Бабушка стояла на пороге и не пускала от себя детей, чтобы не спугнули птицу, которою она любовалась с большим удовольствием. Какой тут птицы не было! Были и серые гуси с гусятами, утки с утятами, черные турецкие утки, домашние хорошенькие курочки, тирольки на высоких ногах, с развевающимся хохолком, павлины, цесарки[59], индюшки с индюком, так громко кричавшим и пыхтевшим, как будто дело какое делал; голуби обыкновенные и мохноногие. Все это столпилось в одну кучу, гонялось за зерном, наступало друг другу на ноги. Один скакал через другого, подлезал и пролезал, где только мог, а воробьи, эти уличные мальчишки, насытившись, скакали по глупым гусям и уткам. Немножко дальше сидели кролики; ручная белка смотрела на детей с каштанового дерева, держа хвост выше головы, как султан на офицерской каске. На заборе сидела кошка, жадными глазами наблюдая за воробьями. Собаки смирно сидели возле детей, потому что охотничиха держала в руке прутик. Но когда черный петух погнался за гусенком, утащившим у него из-под носа зерно, и когда гусенок бежал возле самой морды Гектора, то он никак не мог удержаться, чтобы не потянуться за ним.

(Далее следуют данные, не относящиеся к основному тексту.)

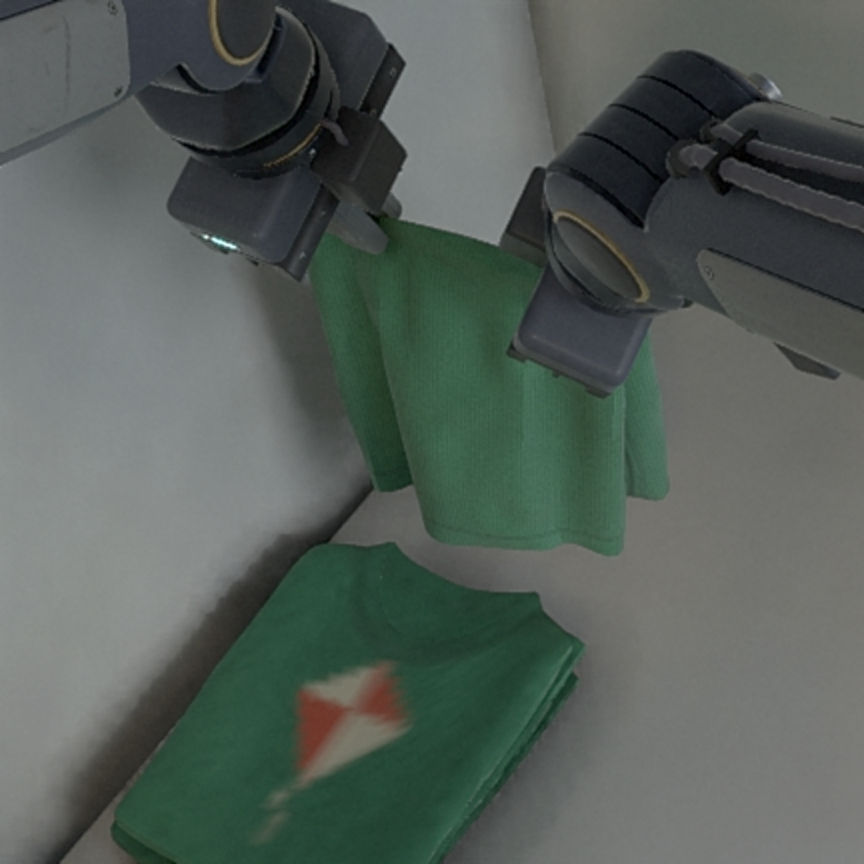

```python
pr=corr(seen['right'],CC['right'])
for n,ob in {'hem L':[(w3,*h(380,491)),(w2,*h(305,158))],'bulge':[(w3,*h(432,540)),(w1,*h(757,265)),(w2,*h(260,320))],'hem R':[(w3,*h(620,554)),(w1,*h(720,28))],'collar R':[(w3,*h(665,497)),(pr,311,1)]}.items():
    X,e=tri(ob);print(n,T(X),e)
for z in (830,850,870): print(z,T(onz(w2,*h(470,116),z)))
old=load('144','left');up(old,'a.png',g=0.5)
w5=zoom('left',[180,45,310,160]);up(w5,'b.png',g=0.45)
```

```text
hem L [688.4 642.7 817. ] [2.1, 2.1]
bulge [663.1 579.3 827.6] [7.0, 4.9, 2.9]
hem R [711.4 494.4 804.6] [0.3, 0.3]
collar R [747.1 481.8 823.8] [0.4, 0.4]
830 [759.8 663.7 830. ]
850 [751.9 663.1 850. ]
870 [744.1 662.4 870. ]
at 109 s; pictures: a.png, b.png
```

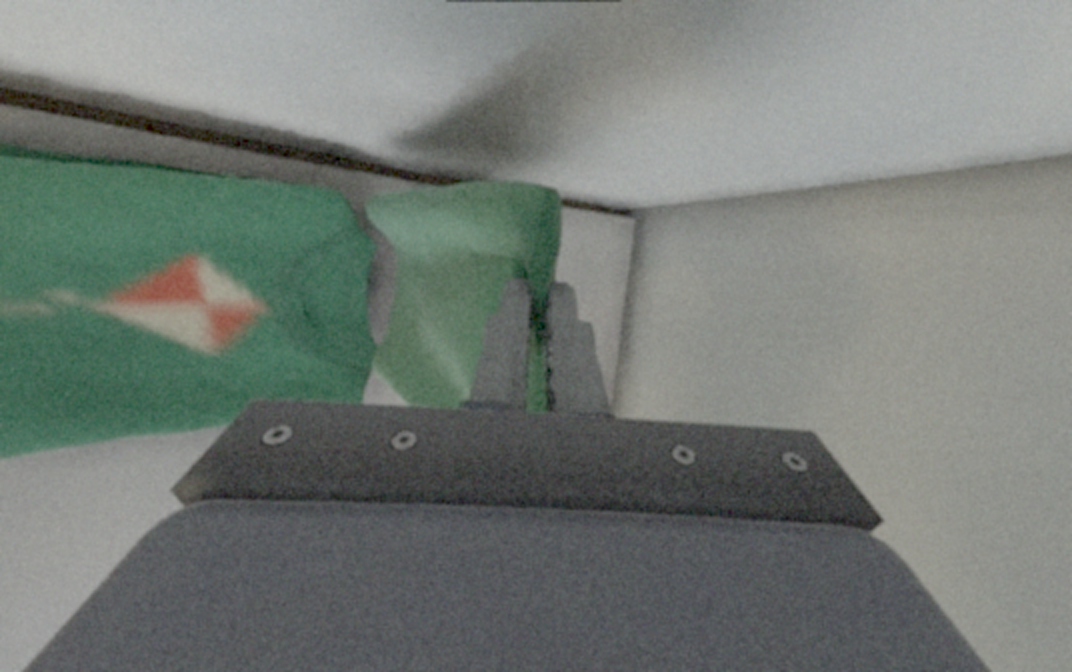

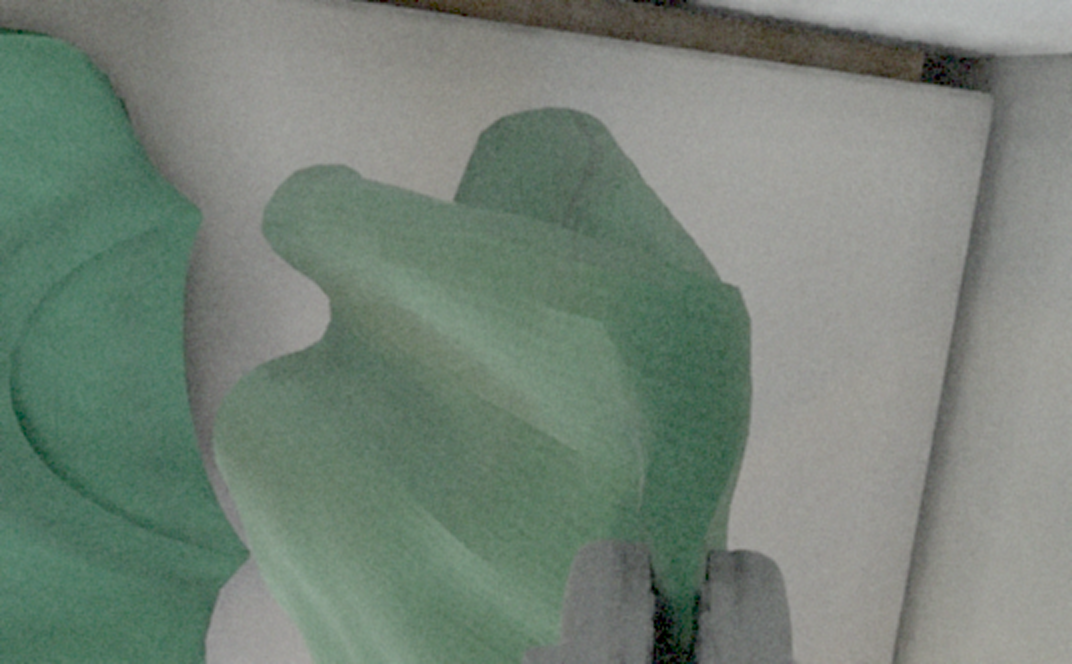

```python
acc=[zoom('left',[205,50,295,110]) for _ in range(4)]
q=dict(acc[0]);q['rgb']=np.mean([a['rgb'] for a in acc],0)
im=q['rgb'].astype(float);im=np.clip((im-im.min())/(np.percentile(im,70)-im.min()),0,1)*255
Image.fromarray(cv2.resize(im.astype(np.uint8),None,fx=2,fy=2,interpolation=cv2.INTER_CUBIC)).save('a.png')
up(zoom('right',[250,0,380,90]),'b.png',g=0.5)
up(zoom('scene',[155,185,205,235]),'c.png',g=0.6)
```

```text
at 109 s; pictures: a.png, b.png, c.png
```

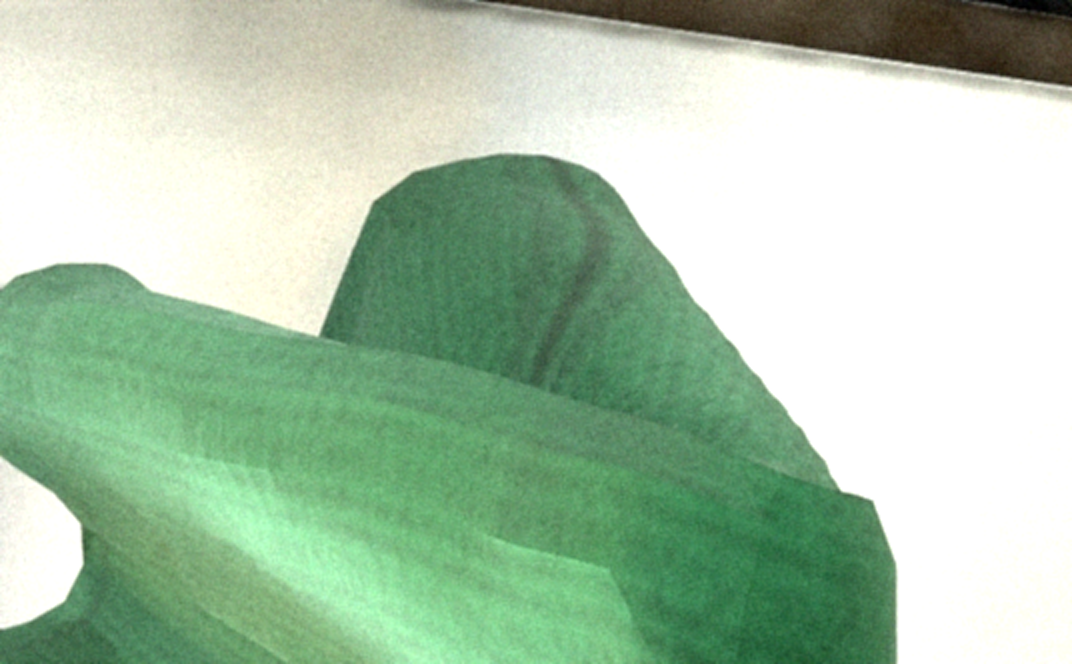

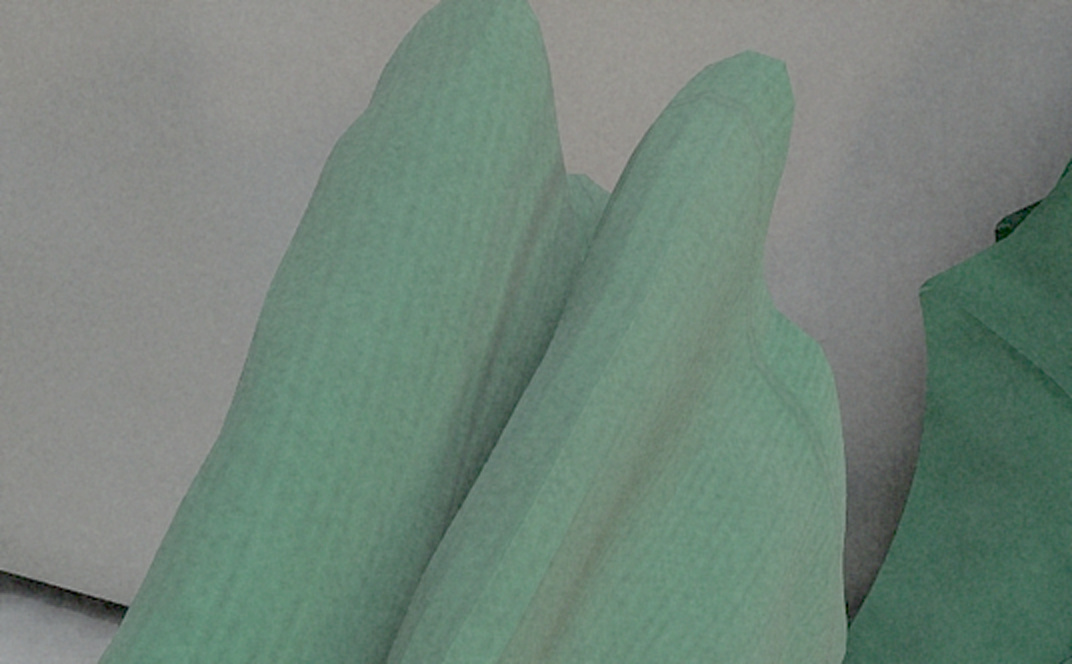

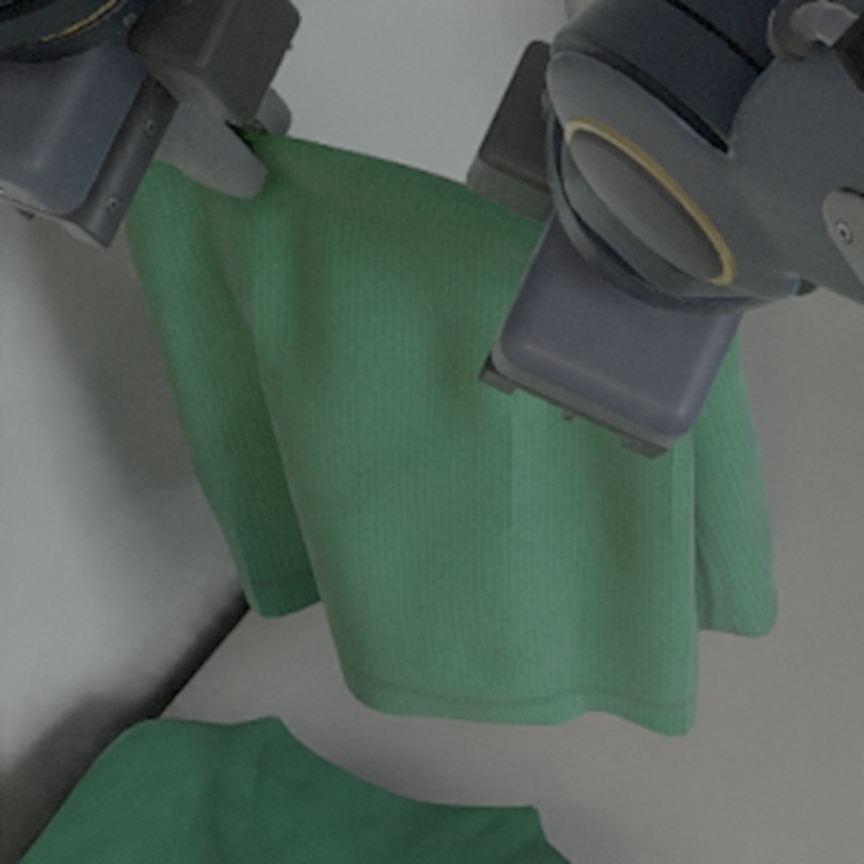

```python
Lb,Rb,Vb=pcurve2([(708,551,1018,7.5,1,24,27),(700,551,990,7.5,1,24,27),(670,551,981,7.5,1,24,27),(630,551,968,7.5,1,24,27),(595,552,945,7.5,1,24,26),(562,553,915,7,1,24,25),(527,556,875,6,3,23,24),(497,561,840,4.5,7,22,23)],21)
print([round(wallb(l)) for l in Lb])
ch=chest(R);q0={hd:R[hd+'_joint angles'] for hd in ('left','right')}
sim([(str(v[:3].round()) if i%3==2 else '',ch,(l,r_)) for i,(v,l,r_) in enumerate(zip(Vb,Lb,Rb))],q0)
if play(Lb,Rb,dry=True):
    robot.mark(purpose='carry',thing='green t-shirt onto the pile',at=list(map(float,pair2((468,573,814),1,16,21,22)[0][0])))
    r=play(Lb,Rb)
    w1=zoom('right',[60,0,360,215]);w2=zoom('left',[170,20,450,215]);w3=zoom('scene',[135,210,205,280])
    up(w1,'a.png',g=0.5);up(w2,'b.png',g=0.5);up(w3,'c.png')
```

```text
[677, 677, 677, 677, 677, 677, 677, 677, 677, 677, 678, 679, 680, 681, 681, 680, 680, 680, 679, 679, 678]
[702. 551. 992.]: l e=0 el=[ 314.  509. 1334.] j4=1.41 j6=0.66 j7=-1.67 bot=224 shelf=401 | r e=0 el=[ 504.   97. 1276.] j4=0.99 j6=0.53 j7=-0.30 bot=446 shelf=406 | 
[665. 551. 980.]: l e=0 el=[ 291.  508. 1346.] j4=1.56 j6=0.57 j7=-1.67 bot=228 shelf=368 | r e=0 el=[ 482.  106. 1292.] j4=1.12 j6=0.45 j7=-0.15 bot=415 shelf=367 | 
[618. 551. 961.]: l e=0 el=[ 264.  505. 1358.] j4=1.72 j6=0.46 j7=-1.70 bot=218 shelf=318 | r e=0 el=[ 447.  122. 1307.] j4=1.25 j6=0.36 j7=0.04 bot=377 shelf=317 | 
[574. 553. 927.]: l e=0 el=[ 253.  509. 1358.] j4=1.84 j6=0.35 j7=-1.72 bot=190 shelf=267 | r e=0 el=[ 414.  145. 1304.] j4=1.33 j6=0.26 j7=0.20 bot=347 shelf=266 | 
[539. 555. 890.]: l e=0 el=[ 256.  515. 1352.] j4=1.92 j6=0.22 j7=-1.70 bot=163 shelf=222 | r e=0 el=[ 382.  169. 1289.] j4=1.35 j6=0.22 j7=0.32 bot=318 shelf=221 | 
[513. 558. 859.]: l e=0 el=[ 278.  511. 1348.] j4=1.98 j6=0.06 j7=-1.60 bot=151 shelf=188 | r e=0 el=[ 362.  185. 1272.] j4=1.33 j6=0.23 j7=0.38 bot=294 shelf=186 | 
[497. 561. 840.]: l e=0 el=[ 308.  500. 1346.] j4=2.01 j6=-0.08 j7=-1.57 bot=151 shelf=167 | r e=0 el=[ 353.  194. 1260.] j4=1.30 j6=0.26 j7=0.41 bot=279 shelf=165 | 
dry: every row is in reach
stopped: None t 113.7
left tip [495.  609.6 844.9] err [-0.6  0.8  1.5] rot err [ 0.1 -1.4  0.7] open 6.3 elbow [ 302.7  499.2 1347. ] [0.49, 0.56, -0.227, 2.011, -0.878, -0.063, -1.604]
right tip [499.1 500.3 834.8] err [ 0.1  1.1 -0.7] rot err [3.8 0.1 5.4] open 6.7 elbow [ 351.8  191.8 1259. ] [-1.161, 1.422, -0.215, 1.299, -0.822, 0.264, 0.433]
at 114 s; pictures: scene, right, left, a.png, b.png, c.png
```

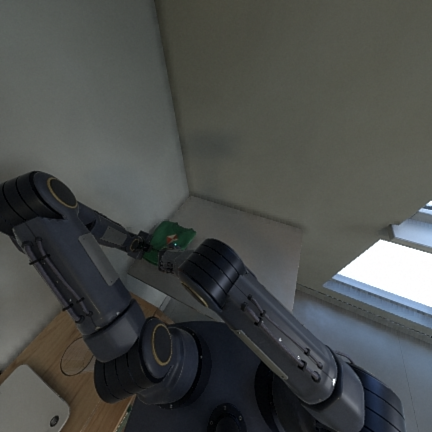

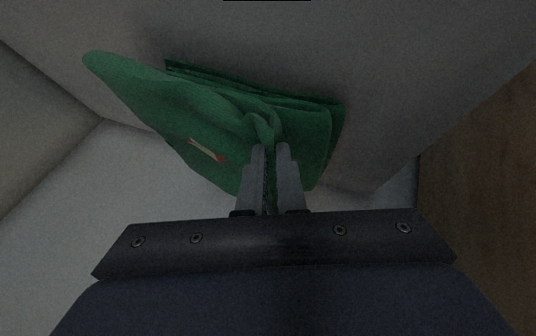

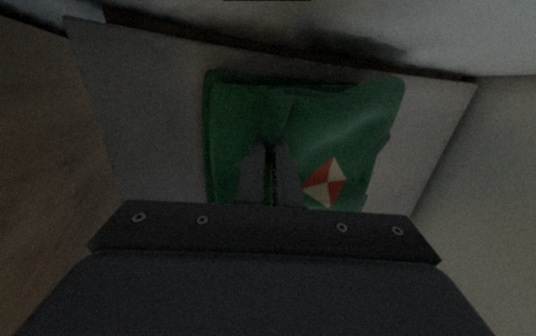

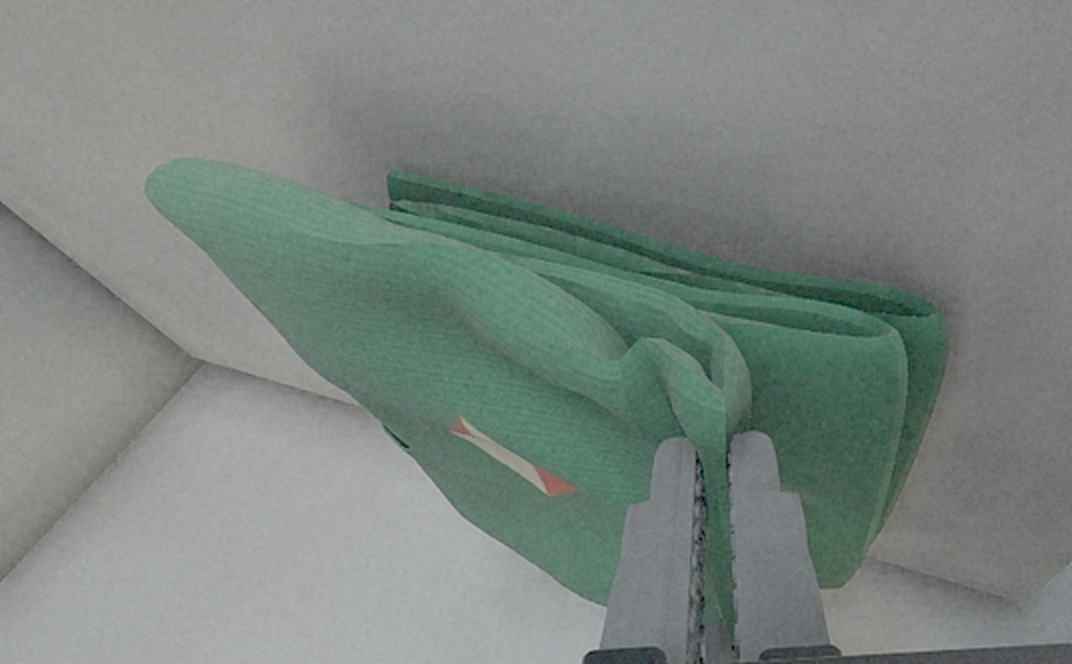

— Посмотрите-ка! — закричала хозяйка: — старый осел вздумал заигрывать! Вот тебе на память! — и она ударила его прутом.
Гектор от такого наказания застыдился перед своими младшими товарищами, и опустив голову, пополз в сени. Бабушка при этом заметила: «Ну как же быть сыну лучше отца!» Гектор был отец Султана, съевшего у бабушки столько хорошеньких утят.
Кормление кончилось. Птица вся уселась на насест. Дети получили от Франтика и Бертика красивые павлиньи перья; охотничиха дала бабушке яиц от тиролек и взяла Аннушку на руки; охотник перебросил ружье через плечо, позвал Гектора, и все двинулись из приветливого дома. Серна пошла за ними как собачка.
У подошвы горы охотничиха пожелала всем доброй ночи и повернула с детьми домой; у моста охотник протянул бабушке свою загорелую руку и направился к лесу. Ян долго следил за ним и потом сказал Барунке:
— Когда буду немножко побольше, пойду к пану Бейеру и буду с ним ходить на тягу.
— Но с тобой нужно будет посылать еще кого-нибудь, потому что ты боишься лешачих и огненных людей, — подсмеивалась над ним Барунка.
— Что ты тут смыслишь? — отвечал сердито Ян, — когда я буду побольше, так не буду бояться.
Бабушка, идя мимо плотины, поглядела на покрытый мохом пень и вздохнула, подумав о Викторке: «Бедная девушка!»